Bly Miller told Stump that Park Woodyard said the E and LK Railroad ran up Spruce Fork of Frozen to a mill near the Spurgeon Smith Farm. He said Bob Tucker lived as a lad near the Mouth of Spruce, and said that "The switch at the foot of the hill was a double switch."

"The train when loaded ran up Frozen Run to where Ezra Cottrell lived, then backed into Oak Log Holler, then went toward the hill climb," Miller said. This gave an advantage on the grade and still let the train continue in the proper direction.

Bob Tucker maintained there was a mill just above the Warren Knotts farm. "The train ran up through the John Smith farm almost to the head of Spruce," he told Stump. "There was another back switch on the ridge where the Chapel Baptist Church is now. The mill at the mouth of Frozen was the only one."
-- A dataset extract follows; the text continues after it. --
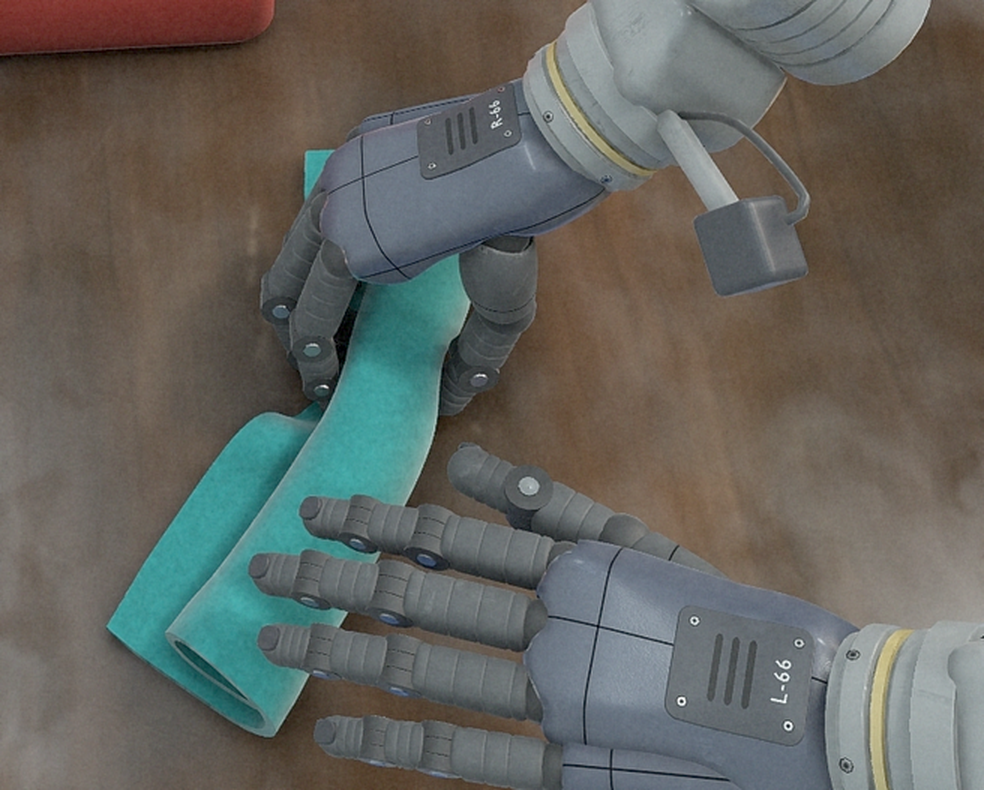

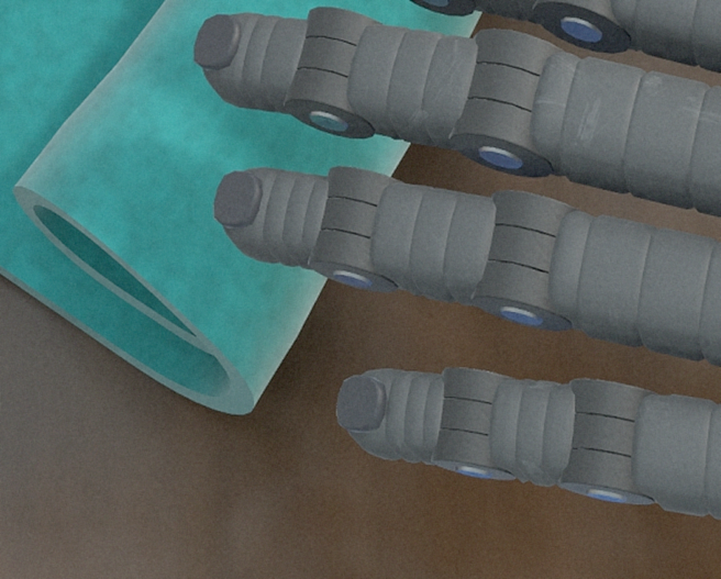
Frozen resident Robert J. Knotts, a three-time Calhoun Sheriff, who also served as assessor, was a prominent businessman and politician during his lifetime.

His Frozen store was one of several stores operated by various members of the Knott's family in Washington District during the early 1900s.

The front of Knotts and Lauson store is
"frozen in time" (Hur Herald Photo 2006)

There are at least two incidents related to Knotts' store being burglarized about 1911 and 1912.

In the fall of 1911, the store was broken into and robbed by unknown parties. "An attempt was made to find the guilty parties and rewards offered for their arrests, but they made good their escape. At the same time other stores in that section of the county were burglarized," a news account says.

Later, when Knotts was the Sheriff of Calhoun in Grantsville, one of the crooks was finally caught, according to this account:

"Wednesday evening of last week an individual giving his name to the officers as George Smith and claiming his home at Parkersburg, was arrested on the charge of frightening two little girls who were playing on the Scott hill east of town."

"He was brought to town and lodged in the county jail by Sheriff Knotts. When Mrs. Lillie Knotts took his supper to him, she at once recognized him as a suspicious character who was in the store at Frozen on the day of the robbery of Mr. Knott's store."

"She immediately notified her husband and Roy Parsons, who also saw the man in the Frozen vicinity carrying a peculiarly shaped cane, was also summoned here and identified him as the man with the cane. The cane was left in the store the night the robbery was committed."

During a later escapade, thieves set dynamite around a large safe in the Knotts and Lauson store, attempting to blow its door open.

Being amateurs in the business, they overloaded the dynamite, and blew the safe out the back of the store, across a flat bottom into the creek.

While the door did open, the contents went to the wind, scattering up and down Frozen Creek, with the thieves leaving mostly empty handed.